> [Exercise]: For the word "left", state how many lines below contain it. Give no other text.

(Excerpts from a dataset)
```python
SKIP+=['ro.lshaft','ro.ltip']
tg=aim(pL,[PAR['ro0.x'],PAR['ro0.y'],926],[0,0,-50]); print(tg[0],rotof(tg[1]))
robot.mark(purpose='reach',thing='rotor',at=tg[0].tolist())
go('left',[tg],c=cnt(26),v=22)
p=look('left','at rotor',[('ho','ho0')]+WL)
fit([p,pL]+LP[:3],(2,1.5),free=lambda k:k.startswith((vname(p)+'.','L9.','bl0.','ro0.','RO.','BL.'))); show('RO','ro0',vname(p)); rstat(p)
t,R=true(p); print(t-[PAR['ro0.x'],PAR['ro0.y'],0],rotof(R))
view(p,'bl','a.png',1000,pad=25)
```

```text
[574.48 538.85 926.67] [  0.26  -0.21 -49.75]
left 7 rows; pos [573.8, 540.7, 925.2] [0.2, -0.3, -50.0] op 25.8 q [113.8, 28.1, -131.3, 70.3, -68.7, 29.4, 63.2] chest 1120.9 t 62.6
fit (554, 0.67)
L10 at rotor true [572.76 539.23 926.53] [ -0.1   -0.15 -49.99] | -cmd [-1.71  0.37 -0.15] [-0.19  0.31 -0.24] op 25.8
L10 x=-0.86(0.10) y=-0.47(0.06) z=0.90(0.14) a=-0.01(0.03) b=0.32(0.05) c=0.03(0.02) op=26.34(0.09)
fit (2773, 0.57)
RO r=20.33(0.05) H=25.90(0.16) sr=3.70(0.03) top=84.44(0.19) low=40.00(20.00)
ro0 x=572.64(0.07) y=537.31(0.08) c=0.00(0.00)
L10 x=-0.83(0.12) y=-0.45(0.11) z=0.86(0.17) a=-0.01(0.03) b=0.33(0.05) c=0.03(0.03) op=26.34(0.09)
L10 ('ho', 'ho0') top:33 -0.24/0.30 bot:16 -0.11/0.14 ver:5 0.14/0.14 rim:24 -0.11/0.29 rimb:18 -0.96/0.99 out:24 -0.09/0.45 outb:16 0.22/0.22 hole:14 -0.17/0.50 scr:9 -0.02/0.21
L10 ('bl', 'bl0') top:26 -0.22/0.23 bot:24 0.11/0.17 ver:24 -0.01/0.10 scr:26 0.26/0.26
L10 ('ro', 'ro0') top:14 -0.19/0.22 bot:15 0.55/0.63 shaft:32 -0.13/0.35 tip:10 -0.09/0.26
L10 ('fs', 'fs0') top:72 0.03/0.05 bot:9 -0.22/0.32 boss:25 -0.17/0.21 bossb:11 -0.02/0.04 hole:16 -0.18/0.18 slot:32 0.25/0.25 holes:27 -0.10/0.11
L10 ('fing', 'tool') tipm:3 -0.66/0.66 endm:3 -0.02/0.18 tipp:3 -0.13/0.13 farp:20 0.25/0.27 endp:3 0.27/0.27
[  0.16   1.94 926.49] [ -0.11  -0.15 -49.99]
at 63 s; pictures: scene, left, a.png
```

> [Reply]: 4